I’d like to share that this is a mistaken belief. In my experience, the value of repeated “practice testing” is entirely overestimated.
For no form of preparation in advance of testing is as valuable as studying.
If students do not sit down in a sincere pursuit of knowledge, they will never be adequately prepared for testing. Moreover, although practice tests do have their place, and our students take them frequently and regularly here at Cambridge, students will never be able to maximally improve their test performance without assiduously reviewing the mistakes they made during practice.
Why did I make that mistake? What’s the right answer? What do I need to know to avoid repeating what I did wrong last time?
These are the kinds of questions that students should be comfortable with, and they only crop up in the course of genuine study.

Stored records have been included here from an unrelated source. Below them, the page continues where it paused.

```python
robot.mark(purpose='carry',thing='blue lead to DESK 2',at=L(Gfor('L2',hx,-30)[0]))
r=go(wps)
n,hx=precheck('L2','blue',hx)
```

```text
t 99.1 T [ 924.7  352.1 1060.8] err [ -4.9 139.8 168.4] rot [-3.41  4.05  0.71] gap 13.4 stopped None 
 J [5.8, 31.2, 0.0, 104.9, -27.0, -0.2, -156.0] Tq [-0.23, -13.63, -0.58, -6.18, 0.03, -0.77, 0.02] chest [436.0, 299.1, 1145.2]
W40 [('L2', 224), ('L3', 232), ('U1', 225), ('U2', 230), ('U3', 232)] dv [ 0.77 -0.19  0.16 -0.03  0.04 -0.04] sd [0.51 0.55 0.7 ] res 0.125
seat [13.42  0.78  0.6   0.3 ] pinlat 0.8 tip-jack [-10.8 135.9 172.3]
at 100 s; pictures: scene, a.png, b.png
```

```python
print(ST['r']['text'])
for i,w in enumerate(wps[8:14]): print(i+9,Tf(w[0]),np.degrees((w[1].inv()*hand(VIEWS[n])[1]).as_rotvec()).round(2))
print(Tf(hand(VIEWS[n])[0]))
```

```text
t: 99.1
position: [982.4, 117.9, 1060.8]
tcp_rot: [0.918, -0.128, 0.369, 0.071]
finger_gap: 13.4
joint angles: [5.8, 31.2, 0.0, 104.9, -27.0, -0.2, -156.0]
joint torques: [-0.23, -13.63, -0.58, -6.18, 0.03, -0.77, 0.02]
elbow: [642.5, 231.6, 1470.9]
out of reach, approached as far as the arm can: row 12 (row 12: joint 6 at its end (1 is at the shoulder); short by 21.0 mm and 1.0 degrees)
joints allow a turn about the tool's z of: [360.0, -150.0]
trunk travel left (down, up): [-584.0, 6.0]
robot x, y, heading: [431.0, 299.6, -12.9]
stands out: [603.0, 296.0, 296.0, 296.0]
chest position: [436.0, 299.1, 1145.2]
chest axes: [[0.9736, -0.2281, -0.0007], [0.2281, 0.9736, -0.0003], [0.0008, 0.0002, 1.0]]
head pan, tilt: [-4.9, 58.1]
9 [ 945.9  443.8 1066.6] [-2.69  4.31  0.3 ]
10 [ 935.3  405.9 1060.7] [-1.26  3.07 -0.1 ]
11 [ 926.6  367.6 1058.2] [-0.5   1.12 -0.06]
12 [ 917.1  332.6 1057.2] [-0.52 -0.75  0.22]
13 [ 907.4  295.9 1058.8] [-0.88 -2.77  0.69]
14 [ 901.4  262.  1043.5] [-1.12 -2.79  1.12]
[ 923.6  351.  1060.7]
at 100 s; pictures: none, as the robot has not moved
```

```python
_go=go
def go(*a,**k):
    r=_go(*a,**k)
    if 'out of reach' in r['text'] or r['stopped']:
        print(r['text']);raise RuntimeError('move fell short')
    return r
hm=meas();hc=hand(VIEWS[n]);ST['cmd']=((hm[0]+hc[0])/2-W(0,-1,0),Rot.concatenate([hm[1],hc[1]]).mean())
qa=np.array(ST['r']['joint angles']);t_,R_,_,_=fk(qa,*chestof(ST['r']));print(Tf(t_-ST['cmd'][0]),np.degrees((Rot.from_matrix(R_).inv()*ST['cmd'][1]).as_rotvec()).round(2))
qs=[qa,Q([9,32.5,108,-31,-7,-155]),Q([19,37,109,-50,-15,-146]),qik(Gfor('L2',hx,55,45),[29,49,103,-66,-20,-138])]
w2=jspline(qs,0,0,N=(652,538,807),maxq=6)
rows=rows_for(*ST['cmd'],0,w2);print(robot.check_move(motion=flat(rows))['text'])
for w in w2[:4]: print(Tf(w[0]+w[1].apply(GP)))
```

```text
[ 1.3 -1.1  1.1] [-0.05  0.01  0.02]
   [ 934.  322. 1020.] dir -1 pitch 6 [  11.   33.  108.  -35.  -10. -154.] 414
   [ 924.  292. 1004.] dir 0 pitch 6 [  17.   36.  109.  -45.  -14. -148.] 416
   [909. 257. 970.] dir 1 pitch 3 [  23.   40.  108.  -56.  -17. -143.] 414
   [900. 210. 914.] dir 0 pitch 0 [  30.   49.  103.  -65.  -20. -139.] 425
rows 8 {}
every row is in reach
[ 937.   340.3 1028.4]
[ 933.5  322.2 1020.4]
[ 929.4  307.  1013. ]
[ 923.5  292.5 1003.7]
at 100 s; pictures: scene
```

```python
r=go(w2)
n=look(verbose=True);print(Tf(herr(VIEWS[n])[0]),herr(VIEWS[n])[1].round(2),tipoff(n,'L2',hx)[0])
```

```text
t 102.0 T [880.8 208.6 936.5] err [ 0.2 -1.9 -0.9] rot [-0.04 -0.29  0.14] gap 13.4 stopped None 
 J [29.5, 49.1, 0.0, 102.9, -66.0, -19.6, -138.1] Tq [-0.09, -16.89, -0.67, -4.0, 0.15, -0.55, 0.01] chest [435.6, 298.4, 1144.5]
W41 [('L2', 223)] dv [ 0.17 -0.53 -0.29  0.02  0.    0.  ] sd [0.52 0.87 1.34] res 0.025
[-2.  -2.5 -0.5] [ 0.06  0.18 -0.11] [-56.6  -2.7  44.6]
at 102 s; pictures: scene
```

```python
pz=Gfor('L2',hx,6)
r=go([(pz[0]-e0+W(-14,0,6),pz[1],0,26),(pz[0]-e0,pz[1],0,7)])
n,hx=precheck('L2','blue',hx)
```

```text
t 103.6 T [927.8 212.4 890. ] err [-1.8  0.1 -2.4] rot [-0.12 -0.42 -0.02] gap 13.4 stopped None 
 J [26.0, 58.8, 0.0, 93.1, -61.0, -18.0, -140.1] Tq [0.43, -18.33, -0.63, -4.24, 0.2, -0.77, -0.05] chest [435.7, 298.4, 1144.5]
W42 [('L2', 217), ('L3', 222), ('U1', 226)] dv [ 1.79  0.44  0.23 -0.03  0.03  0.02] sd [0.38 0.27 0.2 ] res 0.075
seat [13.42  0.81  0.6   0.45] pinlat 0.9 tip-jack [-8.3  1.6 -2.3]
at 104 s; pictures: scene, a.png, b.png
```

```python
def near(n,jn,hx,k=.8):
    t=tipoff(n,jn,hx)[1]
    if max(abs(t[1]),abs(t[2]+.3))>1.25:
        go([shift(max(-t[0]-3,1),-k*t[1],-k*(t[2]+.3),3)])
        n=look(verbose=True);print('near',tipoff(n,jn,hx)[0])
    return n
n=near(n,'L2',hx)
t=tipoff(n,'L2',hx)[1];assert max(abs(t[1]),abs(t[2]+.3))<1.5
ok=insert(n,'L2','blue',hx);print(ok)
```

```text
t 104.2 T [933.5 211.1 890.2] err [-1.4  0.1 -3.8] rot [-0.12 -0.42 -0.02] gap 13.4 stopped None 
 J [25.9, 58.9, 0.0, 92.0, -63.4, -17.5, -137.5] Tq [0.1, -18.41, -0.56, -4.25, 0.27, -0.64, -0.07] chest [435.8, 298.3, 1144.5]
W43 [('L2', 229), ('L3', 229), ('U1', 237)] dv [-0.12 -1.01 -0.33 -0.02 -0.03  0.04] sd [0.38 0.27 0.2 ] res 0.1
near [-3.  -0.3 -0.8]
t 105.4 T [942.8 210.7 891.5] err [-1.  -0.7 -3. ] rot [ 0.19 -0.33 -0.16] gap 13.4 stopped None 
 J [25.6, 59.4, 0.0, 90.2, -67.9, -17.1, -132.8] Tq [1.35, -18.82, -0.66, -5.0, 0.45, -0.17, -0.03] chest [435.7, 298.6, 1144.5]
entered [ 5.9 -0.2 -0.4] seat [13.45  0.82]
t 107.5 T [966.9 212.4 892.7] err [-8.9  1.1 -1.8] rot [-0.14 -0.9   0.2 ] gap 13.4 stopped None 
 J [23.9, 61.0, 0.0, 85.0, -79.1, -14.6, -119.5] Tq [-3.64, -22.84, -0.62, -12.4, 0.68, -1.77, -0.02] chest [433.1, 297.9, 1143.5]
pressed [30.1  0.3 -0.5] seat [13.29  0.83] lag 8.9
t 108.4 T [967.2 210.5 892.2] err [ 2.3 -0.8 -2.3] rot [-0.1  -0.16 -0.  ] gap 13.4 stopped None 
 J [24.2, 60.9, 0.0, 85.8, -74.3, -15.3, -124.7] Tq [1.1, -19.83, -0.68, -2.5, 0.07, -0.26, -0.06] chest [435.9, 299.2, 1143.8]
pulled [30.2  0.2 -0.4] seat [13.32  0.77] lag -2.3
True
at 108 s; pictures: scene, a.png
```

Think of it like getting good at playing music. If you just keeping playing the same song over and over again, you probably won’t break through and improve. But if you work with a teacher who can set you on the right path and identify all the weaknesses that have to be addressed, then you’re on your way to improvement.
Likewise, do you think an NFL team can become great just by playing enough games? Of course not. In between those games, during practice, they have to work out their strategies and iron out their issues.
To be sure, a measure of practice testing can have value. But it’s generally not the value some parents expect. Practice testing can be useful for building stamina and reducing the odds of a student’s skills faltering during test time due to fatigue. So being in test mode for a while, as practice, can often help to ready the mind for real testing on some level.
But the students who truly end up excelling on their tests are the ones who buckle down and study. That calls for sitting down and concentrating. It means working with flashcards. It means reading, reviewing, repeating, and refining. We have developed a study plan for this process at Cambridge.
As the old expression goes, “Practice makes perfect.”
But I’d like to add the footnote that it has to be the right kind of practice. When it comes to test preparation, study is good, but testing is not the answer.